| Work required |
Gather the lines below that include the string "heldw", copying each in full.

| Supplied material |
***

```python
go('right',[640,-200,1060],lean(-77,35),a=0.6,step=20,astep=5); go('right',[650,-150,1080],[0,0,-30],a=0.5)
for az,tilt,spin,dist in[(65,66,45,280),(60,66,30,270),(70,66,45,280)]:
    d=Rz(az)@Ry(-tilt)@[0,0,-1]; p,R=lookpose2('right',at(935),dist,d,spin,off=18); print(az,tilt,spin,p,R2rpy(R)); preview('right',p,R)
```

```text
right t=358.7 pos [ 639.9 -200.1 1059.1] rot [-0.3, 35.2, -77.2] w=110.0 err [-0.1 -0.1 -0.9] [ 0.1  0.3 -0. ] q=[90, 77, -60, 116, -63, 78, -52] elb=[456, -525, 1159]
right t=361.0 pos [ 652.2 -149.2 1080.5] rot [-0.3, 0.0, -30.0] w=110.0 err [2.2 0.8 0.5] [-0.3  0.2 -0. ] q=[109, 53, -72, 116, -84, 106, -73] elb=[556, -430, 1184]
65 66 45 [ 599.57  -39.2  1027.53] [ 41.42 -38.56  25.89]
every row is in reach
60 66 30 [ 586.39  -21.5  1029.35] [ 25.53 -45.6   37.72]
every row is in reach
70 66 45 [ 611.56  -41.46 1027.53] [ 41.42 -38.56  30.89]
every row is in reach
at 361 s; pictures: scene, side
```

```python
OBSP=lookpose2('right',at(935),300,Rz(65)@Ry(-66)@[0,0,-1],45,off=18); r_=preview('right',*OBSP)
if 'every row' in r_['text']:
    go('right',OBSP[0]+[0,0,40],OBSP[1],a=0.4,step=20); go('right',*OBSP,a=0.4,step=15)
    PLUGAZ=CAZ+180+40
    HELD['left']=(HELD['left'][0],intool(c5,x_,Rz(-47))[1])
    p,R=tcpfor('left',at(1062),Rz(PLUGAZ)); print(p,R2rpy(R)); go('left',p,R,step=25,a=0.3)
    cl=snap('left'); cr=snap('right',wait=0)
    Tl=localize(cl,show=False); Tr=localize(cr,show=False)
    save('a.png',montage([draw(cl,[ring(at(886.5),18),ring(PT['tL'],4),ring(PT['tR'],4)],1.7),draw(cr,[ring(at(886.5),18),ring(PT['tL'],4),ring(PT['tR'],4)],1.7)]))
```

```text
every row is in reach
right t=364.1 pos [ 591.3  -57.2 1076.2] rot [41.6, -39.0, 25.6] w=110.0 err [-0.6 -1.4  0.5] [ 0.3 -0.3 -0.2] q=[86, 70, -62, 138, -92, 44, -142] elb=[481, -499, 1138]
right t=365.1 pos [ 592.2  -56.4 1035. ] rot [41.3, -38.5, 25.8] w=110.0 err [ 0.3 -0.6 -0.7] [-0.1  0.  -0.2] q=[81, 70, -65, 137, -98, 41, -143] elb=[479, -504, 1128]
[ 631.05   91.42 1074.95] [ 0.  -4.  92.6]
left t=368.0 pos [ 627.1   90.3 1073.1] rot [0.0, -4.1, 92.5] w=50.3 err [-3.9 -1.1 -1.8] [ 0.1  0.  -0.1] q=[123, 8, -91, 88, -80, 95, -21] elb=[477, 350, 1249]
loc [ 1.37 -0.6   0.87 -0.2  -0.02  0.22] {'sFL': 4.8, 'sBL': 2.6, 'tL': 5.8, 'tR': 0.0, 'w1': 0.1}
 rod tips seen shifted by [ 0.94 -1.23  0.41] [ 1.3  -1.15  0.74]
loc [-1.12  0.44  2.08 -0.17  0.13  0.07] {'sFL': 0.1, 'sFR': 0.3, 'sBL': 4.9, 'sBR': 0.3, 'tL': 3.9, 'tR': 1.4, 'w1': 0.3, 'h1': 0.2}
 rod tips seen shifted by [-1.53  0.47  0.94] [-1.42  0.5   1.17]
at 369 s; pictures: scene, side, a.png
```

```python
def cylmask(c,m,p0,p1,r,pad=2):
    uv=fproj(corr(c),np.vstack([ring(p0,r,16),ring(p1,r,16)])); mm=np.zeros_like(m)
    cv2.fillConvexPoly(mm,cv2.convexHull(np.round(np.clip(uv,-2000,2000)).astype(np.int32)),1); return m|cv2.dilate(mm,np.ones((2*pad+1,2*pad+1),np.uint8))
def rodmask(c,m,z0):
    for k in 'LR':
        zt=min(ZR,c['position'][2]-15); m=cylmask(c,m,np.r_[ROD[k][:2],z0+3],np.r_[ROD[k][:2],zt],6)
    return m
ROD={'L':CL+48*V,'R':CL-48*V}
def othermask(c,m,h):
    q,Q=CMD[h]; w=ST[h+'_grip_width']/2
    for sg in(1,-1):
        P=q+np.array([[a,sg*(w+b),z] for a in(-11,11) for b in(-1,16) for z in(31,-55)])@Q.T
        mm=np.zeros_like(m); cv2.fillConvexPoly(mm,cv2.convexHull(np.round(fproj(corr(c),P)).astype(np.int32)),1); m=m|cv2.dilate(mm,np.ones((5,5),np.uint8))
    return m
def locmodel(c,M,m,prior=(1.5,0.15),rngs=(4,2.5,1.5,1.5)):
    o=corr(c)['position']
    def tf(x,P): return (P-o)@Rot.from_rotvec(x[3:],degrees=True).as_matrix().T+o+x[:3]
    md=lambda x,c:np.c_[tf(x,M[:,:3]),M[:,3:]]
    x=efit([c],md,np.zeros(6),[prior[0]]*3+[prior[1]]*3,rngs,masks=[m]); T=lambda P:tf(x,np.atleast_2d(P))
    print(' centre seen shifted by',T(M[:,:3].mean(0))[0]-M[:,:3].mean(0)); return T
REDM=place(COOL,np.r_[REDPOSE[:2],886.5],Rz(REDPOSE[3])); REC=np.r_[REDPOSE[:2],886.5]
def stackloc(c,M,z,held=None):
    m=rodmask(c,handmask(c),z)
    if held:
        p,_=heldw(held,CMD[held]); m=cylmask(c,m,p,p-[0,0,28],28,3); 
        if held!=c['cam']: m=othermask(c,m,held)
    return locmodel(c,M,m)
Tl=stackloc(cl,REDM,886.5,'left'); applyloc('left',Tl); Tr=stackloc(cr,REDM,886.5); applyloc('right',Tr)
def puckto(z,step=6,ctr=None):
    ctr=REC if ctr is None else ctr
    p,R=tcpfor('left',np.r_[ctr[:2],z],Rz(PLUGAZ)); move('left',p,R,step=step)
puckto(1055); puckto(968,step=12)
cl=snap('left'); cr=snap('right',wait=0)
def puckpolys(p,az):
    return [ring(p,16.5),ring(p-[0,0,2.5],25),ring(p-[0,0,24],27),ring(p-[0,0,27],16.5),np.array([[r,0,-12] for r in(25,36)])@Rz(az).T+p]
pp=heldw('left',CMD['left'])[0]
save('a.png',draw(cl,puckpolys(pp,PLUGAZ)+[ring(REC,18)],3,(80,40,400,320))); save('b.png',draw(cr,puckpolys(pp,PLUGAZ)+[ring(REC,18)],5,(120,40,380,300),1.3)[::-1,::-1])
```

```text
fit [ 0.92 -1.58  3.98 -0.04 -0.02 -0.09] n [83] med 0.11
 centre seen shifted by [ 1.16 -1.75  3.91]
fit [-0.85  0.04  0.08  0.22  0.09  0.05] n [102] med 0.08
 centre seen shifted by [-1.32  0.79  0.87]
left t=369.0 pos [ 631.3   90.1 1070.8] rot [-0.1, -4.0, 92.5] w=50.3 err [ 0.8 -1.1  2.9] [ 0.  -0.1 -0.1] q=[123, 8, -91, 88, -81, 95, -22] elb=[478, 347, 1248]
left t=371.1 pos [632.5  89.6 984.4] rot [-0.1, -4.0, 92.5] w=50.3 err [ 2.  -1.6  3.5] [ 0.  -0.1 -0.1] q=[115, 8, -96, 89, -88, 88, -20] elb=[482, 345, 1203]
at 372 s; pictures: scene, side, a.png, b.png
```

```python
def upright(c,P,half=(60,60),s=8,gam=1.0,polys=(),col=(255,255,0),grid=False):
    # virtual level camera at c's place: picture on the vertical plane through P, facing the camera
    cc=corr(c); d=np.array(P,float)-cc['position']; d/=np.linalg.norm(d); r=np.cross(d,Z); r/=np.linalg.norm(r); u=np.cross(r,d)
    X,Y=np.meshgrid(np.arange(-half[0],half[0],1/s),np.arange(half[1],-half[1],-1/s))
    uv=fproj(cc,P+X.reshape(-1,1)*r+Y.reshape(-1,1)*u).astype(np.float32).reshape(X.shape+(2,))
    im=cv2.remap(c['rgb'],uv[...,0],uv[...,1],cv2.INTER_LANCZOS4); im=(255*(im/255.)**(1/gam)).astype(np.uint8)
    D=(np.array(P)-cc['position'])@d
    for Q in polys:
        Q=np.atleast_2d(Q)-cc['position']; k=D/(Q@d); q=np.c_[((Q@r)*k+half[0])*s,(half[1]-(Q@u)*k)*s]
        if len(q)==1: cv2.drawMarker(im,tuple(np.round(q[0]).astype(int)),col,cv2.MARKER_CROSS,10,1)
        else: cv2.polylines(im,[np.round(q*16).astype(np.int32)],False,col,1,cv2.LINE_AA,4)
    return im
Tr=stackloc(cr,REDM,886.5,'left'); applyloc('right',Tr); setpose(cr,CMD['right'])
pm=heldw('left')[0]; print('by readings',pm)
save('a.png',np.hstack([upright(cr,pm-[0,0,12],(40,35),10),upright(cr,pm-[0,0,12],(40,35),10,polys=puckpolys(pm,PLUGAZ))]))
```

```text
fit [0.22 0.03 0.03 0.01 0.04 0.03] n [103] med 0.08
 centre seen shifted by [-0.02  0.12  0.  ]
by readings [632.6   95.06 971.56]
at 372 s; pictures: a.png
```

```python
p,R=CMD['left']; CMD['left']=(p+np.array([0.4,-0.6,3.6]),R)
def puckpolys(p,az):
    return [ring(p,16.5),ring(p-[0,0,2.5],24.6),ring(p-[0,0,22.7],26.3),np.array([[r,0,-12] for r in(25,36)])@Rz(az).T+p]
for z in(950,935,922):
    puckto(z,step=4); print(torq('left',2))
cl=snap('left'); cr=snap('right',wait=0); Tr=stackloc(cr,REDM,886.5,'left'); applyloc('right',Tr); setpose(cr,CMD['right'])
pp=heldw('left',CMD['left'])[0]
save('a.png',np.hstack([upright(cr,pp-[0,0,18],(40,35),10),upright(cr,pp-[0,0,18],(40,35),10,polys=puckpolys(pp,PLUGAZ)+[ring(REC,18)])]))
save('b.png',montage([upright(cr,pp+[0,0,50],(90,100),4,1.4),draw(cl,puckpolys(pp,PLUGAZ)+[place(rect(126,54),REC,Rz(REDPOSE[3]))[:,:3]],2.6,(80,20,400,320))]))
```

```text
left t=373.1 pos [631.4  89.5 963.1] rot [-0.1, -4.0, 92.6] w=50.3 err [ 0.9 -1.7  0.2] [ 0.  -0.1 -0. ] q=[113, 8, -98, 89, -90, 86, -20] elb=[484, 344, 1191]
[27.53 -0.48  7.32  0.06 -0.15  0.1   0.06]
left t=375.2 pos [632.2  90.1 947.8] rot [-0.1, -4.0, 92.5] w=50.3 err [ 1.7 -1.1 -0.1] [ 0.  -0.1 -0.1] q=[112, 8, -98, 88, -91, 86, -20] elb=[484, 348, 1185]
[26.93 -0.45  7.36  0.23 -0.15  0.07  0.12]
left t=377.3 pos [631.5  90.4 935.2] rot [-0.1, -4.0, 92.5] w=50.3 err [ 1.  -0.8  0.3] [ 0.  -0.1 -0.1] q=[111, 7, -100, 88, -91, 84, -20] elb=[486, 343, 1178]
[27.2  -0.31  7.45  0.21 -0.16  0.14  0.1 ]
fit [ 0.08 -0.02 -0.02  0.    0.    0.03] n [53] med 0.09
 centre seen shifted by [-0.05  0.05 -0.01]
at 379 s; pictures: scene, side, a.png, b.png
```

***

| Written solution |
        p,_=heldw(held,CMD[held]); m=cylmask(c,m,p,p-[0,0,28],28,3); 
pp=heldw('left',CMD['left'])[0]
pm=heldw('left')[0]; print('by readings',pm)
pp=heldw('left',CMD['left'])[0]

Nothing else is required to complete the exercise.